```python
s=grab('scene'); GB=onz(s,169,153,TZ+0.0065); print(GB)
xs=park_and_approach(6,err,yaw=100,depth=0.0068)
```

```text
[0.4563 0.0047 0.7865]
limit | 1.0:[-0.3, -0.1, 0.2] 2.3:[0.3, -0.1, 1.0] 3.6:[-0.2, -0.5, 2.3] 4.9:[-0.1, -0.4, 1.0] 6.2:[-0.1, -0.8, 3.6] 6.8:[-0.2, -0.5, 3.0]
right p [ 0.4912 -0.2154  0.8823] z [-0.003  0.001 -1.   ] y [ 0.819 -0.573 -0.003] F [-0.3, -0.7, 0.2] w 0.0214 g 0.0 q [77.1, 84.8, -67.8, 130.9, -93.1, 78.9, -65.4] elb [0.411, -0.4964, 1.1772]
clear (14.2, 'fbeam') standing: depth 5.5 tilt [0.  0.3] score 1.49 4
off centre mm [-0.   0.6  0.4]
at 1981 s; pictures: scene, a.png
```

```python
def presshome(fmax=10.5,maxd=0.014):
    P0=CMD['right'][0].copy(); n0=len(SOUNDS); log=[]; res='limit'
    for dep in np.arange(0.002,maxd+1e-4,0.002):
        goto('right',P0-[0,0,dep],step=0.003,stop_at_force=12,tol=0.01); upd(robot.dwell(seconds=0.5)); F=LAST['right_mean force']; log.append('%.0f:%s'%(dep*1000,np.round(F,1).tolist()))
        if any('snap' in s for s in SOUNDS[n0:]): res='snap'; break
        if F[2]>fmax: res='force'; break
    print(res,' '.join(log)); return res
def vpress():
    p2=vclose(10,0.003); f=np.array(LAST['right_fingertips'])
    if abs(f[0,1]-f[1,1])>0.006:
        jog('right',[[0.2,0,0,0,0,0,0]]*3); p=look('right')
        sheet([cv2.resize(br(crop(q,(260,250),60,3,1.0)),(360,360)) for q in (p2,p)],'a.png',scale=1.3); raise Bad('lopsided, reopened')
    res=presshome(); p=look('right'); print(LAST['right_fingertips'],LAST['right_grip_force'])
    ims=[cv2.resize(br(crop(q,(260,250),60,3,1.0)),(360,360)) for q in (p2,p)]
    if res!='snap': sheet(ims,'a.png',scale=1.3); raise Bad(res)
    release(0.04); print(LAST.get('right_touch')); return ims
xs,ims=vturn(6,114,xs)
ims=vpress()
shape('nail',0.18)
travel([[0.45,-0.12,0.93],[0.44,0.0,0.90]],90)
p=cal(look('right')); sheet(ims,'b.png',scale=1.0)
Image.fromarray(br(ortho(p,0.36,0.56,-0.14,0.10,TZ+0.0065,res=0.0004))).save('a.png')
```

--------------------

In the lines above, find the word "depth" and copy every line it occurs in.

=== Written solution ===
xs=park_and_approach(6,err,yaw=100,depth=0.0068)
clear (14.2, 'fbeam') standing: depth 5.5 tilt [0.  0.3] score 1.49 4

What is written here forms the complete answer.